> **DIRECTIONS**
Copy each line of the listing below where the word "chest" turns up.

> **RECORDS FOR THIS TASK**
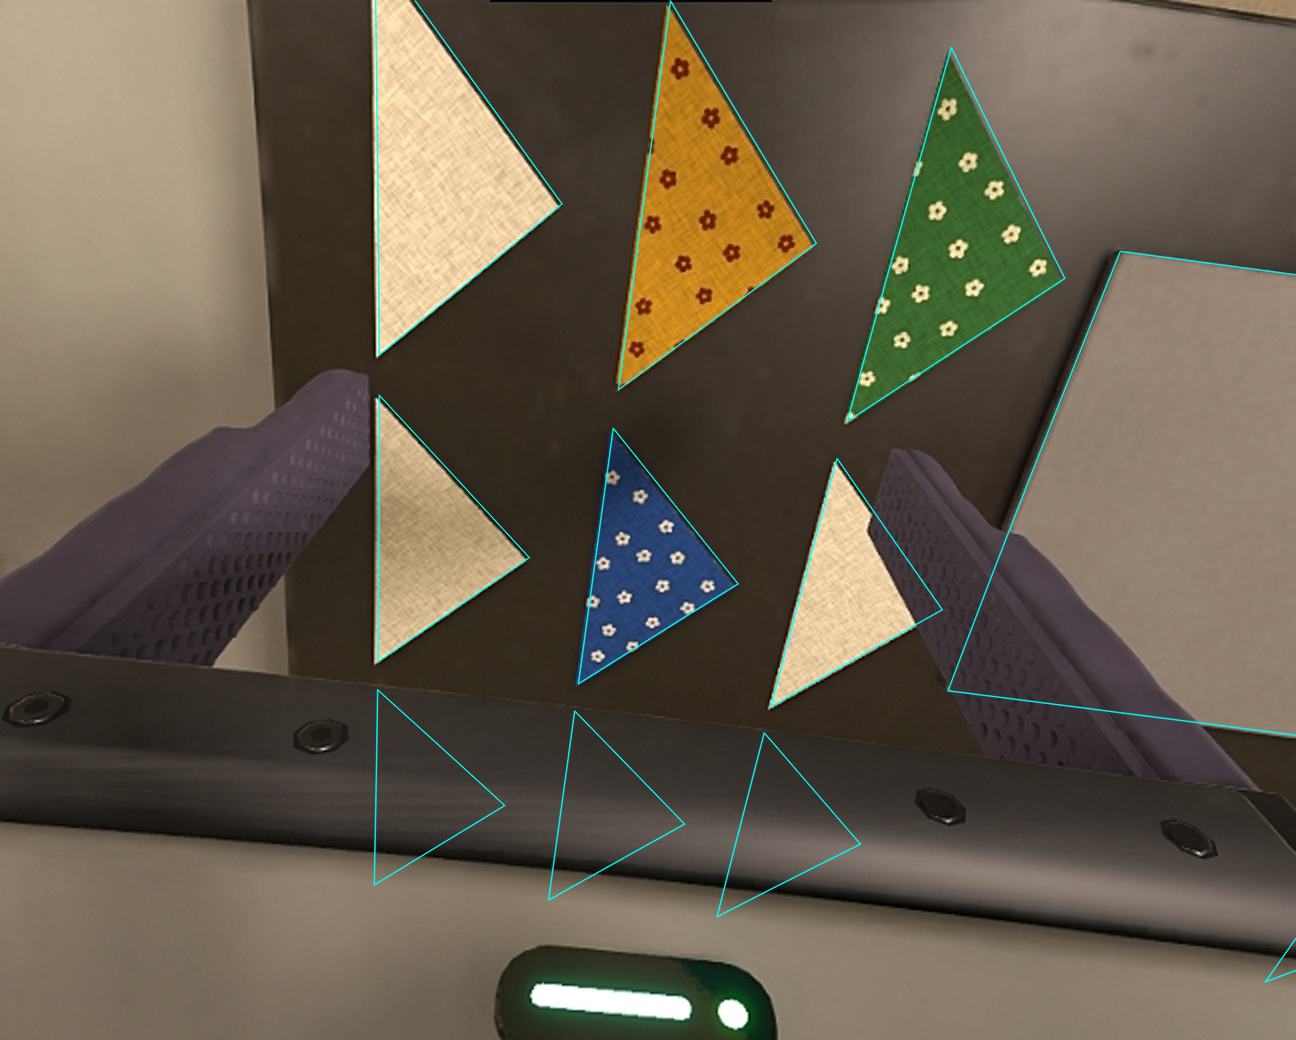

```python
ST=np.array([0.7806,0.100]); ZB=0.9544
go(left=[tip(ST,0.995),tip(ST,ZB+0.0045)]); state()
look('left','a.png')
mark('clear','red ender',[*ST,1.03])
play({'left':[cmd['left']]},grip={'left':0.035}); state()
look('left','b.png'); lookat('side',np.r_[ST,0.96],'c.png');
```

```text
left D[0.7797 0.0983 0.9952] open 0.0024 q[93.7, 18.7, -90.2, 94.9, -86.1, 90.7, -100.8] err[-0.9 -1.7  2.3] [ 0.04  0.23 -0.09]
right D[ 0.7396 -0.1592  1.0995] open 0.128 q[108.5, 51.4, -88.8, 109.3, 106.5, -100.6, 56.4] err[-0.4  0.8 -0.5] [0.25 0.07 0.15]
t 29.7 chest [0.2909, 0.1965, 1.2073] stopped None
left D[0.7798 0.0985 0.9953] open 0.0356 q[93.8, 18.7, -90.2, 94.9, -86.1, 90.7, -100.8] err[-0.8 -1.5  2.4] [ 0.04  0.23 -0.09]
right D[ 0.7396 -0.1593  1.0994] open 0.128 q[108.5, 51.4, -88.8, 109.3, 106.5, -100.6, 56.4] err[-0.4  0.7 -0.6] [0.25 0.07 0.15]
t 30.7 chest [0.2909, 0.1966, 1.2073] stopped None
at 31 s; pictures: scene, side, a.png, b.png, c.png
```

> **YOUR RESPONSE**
t 29.7 chest [0.2909, 0.1965, 1.2073] stopped None
t 30.7 chest [0.2909, 0.1966, 1.2073] stopped None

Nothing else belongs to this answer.